BIREUEN, INDONEWSKepala Dinas Pendidikan dan Kebudayaan (Disdikbud) Kabupaten Bireuen, Muslim, M.Si, memastikan bahwa seluruh satuan pendidikan di Kabupaten Bireuen akan mulai masuk sekolah pada 5 Januari 2026, meskipun masih berada dalam suasana pemulihan pasca bencana banjir yang melanda sejumlah wilayah.

Hal tersebut disampaikan Muslim kepada awak media pada Rabu (31/12/2025).

Ia menjelaskan bahwa kehadiran siswa ke sekolah pada awal masuk nanti belum difokuskan pada proses belajar-mengajar secara penuh, melainkan lebih mengutamakan tatap muka awal antara pihak sekolah dan para siswa setelah masa libur pembagian rapor.

“Yang terpenting saat ini adalah memastikan sekolah kembali dibuka dan anak-anak kita bisa hadir, bertemu guru dan teman-temannya. Ini penting untuk pemulihan psikologis serta membangun kembali semangat belajar setelah musibah banjir,” ujar Muslim.

Terkait kondisi sekolah yang terdampak banjir, Muslim mengungkapkan bahwa seluruh sekolah yang mengalami dampak telah mendapatkan bantuan anggaran dari pihak kementerian, yang saat ini difokuskan untuk pembersihan lingkungan dan perkarangan sekolah. Bantuan tersebut dinilai sebagai langkah awal agar aktivitas sekolah dapat kembali berjalan secara bertahap.

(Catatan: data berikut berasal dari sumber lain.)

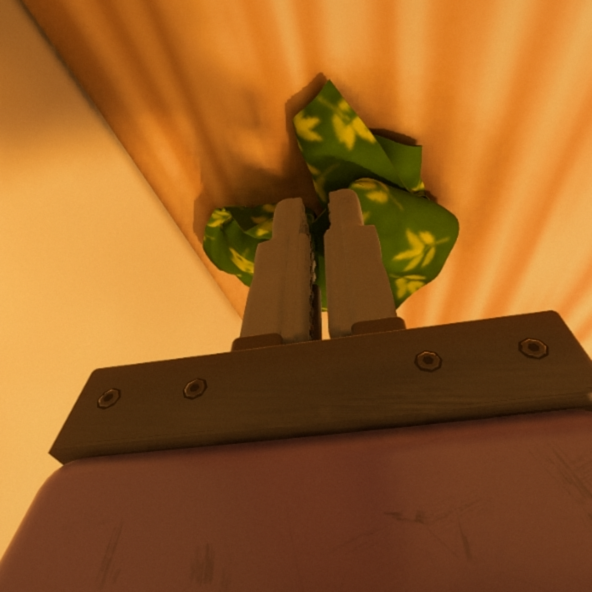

BACA JUGA :  Disdikbud Bireuen Adakan Pegelaran Pasar Seni

“Untuk sementara, bantuan yang diberikan difokuskan pada pembersihan sekolah. Sementara untuk fasilitas lain yang mengalami kerusakan, kami berharap ke depan juga akan ada perhatian dan bantuan lanjutan,” ungkapnya.

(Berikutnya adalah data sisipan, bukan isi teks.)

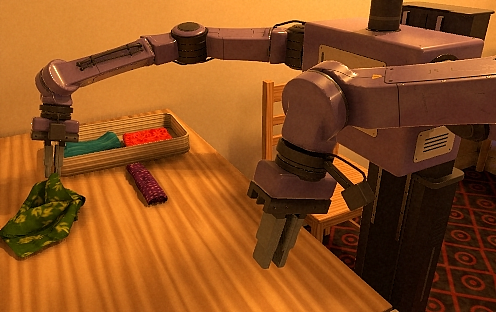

Menurut Muslim, kebijakan membuka sekolah pada awal Januari dilakukan dengan mempertimbangkan kondisi riil di lapangan. Oleh karena itu, pelaksanaan kegiatan di sekolah akan disesuaikan dengan keadaan masing-masing satuan pendidikan, terutama yang terdampak cukup parah akibat banjir.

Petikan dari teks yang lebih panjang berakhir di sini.